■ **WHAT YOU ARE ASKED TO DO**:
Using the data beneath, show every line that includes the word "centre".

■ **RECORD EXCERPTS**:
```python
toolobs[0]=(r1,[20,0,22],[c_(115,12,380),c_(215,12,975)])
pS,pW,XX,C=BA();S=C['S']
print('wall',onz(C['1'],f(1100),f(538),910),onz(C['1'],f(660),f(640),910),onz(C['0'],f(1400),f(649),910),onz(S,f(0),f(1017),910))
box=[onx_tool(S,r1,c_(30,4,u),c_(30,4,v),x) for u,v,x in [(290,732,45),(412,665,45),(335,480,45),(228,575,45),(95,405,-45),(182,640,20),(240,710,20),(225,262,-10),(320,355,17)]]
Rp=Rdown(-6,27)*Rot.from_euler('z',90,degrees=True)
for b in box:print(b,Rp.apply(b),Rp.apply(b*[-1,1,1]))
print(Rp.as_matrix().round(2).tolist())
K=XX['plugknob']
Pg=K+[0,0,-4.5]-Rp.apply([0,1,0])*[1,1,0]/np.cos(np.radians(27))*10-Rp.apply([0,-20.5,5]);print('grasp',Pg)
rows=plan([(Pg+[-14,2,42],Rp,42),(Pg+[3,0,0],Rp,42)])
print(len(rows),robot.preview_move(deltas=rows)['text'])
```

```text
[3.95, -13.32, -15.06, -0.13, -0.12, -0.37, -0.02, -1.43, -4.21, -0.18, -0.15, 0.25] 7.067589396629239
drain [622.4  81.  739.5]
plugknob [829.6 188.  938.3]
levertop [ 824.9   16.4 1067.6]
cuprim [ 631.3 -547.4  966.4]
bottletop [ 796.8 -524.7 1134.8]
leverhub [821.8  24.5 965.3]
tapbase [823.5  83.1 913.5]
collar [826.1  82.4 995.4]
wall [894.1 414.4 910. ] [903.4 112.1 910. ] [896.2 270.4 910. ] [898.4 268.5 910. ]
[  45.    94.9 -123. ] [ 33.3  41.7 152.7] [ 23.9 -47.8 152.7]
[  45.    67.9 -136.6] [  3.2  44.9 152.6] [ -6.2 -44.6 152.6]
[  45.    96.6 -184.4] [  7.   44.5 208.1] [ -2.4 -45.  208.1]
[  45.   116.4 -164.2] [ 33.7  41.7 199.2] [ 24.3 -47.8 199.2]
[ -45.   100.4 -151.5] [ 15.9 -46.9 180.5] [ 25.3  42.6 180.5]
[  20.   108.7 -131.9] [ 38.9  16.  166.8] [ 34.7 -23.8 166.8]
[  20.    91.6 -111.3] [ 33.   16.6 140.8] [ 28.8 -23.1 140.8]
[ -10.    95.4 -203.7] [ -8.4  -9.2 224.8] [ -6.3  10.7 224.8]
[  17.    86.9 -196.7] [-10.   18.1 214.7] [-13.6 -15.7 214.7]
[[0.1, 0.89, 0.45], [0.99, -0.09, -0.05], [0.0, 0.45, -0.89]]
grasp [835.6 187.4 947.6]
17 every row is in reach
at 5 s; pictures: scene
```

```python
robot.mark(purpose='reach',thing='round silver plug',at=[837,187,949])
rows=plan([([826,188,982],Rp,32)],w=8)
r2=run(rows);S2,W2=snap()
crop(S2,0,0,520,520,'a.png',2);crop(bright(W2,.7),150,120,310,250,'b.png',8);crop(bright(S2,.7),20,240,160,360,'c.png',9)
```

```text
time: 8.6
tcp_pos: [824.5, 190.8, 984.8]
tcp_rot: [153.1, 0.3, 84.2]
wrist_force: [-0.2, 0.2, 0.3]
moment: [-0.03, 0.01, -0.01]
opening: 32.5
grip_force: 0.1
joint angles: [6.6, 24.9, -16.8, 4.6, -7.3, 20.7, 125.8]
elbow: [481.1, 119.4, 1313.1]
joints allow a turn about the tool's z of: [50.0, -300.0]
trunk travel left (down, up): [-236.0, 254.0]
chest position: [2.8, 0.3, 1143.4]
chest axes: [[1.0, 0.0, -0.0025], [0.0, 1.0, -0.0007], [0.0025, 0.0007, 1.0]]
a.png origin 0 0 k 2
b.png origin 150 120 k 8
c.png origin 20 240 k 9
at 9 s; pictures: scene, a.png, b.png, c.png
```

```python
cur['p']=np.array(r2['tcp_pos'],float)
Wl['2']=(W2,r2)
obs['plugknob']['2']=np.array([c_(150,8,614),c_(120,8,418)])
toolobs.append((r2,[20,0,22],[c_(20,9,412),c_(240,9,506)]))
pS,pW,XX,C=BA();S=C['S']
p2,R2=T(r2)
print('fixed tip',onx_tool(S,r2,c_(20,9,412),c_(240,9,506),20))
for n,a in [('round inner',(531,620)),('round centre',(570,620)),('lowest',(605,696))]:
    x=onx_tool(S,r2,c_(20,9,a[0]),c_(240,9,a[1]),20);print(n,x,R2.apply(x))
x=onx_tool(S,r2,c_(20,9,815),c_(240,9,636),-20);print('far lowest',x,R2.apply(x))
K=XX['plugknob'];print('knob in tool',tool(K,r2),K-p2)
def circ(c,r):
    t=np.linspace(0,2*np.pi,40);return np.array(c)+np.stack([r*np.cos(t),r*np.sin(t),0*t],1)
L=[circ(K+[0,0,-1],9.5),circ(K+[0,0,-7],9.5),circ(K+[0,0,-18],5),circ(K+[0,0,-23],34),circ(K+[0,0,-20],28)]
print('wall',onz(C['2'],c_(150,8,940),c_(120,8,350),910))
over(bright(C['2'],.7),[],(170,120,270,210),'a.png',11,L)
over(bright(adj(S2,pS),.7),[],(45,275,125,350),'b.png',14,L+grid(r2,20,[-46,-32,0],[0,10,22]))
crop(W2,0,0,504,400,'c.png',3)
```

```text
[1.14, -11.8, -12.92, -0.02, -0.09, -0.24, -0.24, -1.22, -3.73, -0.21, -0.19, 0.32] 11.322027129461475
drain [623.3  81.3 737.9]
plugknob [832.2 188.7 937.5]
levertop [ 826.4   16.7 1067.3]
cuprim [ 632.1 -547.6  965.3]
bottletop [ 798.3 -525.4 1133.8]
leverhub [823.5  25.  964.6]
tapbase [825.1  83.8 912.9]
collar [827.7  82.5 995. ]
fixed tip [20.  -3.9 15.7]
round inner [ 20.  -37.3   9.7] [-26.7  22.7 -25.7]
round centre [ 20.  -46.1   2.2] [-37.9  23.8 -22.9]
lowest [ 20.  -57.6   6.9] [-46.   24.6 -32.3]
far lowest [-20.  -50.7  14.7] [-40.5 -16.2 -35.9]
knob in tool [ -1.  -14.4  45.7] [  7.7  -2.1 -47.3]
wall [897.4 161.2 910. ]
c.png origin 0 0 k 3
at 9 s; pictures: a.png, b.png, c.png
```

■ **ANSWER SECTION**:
for n,a in [('round inner',(531,620)),('round centre',(570,620)),('lowest',(605,696))]:
round centre [ 20.  -46.1   2.2] [-37.9  23.8 -22.9]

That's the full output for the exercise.